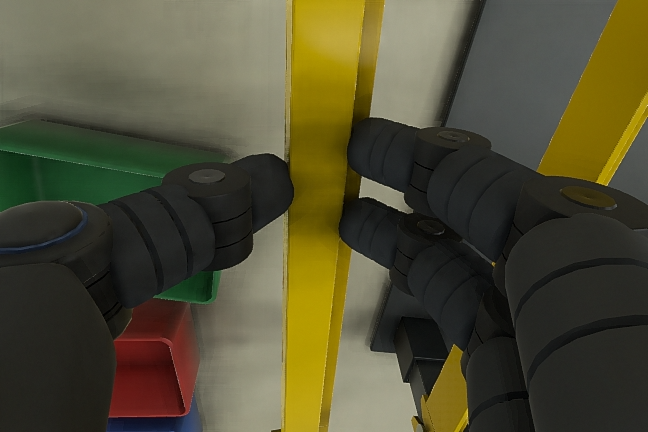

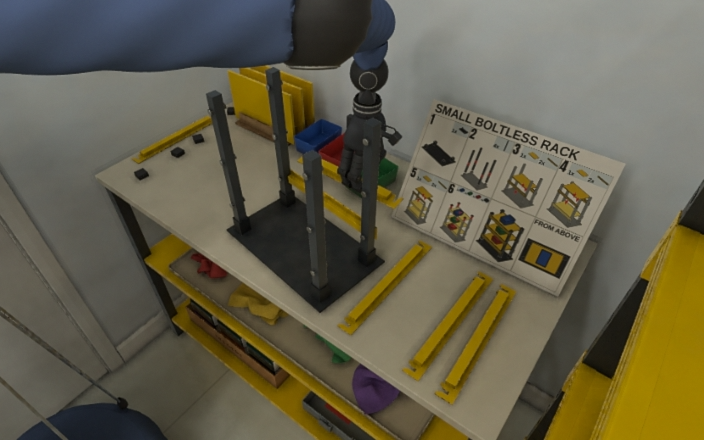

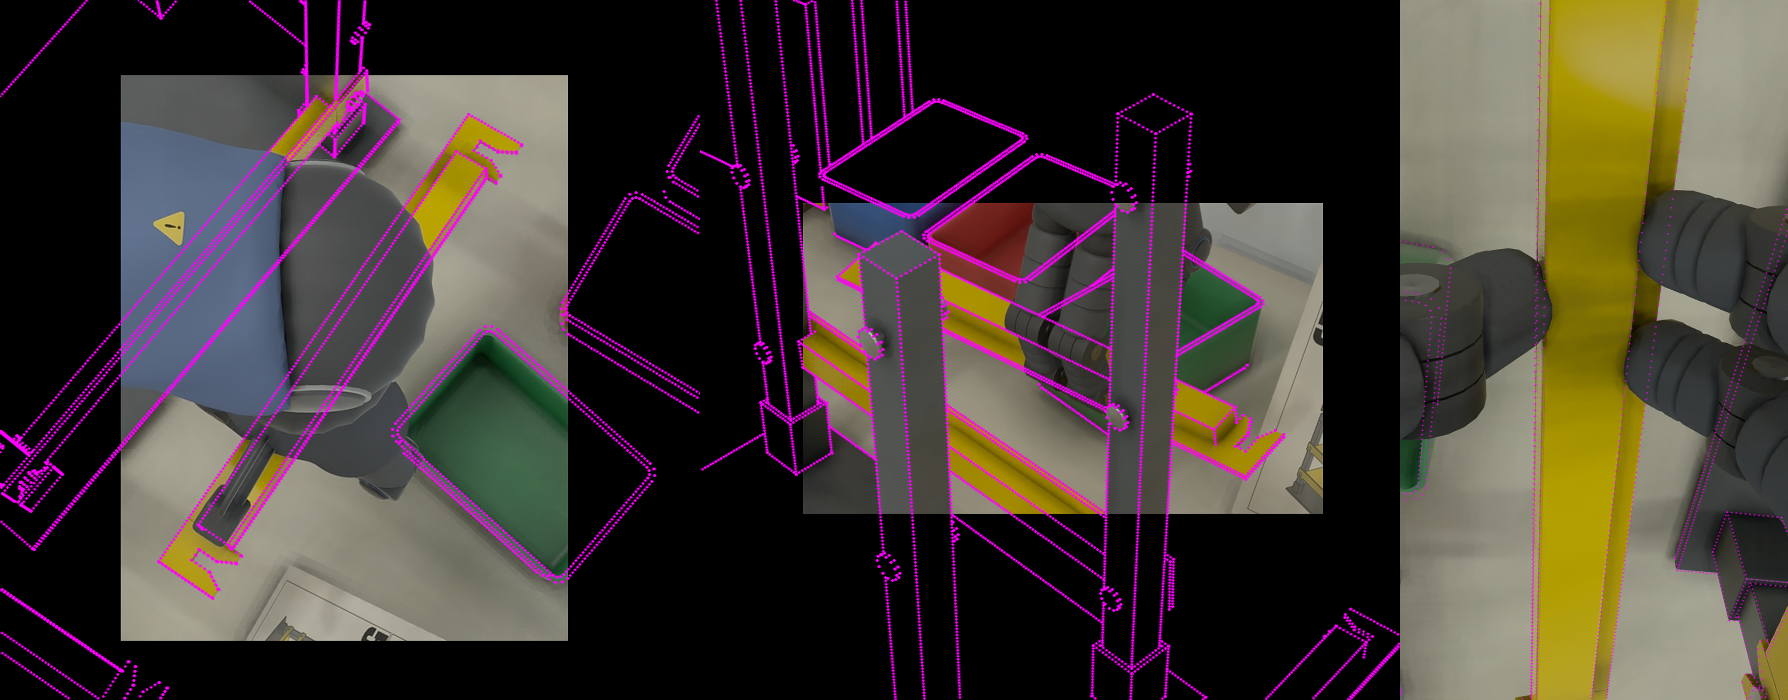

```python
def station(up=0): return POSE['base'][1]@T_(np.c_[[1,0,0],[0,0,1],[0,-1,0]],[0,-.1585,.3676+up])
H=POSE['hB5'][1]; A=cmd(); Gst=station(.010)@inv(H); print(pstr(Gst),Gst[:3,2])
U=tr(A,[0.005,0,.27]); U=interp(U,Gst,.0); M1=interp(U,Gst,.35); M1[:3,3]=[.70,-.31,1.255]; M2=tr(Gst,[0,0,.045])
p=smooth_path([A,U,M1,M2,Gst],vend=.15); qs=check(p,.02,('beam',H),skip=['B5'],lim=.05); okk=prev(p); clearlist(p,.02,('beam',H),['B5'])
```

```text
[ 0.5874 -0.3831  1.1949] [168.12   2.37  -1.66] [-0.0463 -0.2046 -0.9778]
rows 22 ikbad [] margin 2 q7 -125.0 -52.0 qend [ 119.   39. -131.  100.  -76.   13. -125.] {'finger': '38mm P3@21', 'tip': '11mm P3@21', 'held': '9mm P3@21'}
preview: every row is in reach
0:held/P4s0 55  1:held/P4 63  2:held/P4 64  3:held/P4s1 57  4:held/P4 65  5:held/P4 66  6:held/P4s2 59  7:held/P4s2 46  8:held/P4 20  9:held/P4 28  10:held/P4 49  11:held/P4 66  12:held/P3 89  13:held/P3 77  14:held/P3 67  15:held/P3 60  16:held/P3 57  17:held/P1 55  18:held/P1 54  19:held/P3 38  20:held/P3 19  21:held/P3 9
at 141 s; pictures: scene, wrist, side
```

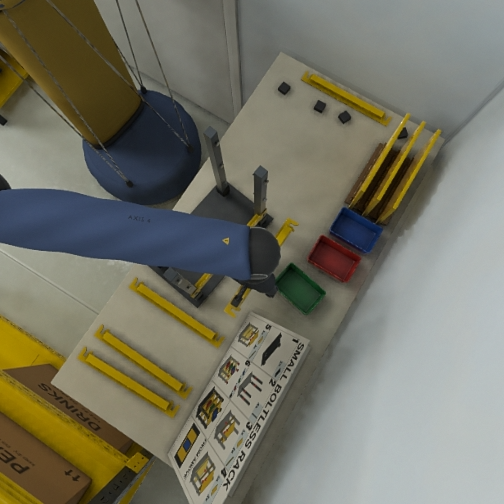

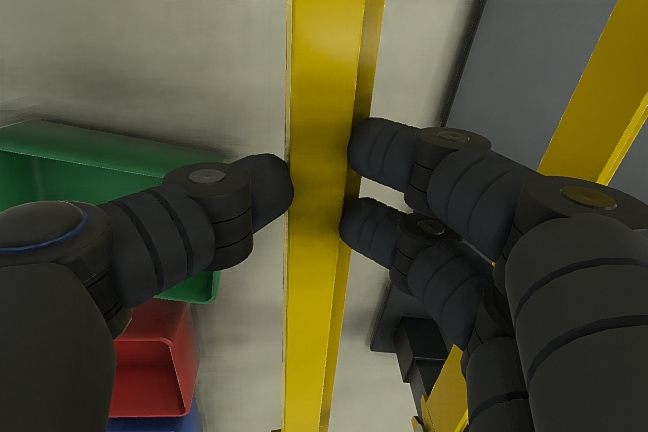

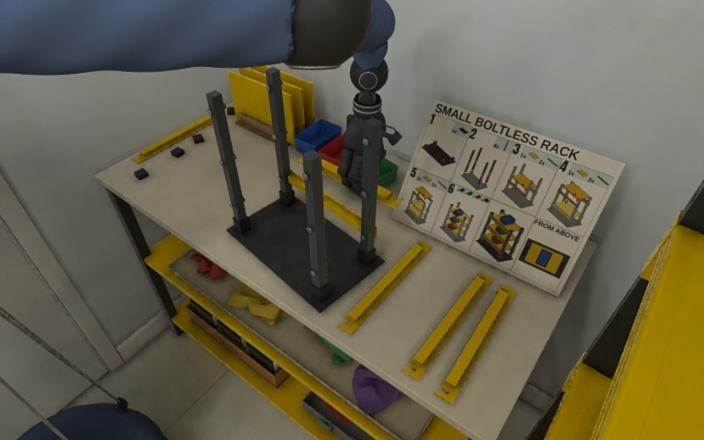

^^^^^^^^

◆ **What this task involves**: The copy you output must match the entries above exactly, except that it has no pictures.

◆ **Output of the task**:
```python
def station(up=0): return POSE['base'][1]@T_(np.c_[[1,0,0],[0,0,1],[0,-1,0]],[0,-.1585,.3676+up])
H=POSE['hB5'][1]; A=cmd(); Gst=station(.010)@inv(H); print(pstr(Gst),Gst[:3,2])
U=tr(A,[0.005,0,.27]); U=interp(U,Gst,.0); M1=interp(U,Gst,.35); M1[:3,3]=[.70,-.31,1.255]; M2=tr(Gst,[0,0,.045])
p=smooth_path([A,U,M1,M2,Gst],vend=.15); qs=check(p,.02,('beam',H),skip=['B5'],lim=.05); okk=prev(p); clearlist(p,.02,('beam',H),['B5'])
```

```text
[ 0.5874 -0.3831  1.1949] [168.12   2.37  -1.66] [-0.0463 -0.2046 -0.9778]
rows 22 ikbad [] margin 2 q7 -125.0 -52.0 qend [ 119.   39. -131.  100.  -76.   13. -125.] {'finger': '38mm P3@21', 'tip': '11mm P3@21', 'held': '9mm P3@21'}
preview: every row is in reach
0:held/P4s0 55  1:held/P4 63  2:held/P4 64  3:held/P4s1 57  4:held/P4 65  5:held/P4 66  6:held/P4s2 59  7:held/P4s2 46  8:held/P4 20  9:held/P4 28  10:held/P4 49  11:held/P4 66  12:held/P3 89  13:held/P3 77  14:held/P3 67  15:held/P3 60  16:held/P3 57  17:held/P1 55  18:held/P1 54  19:held/P3 38  20:held/P3 19  21:held/P3 9
at 141 s; pictures: scene, wrist, side
```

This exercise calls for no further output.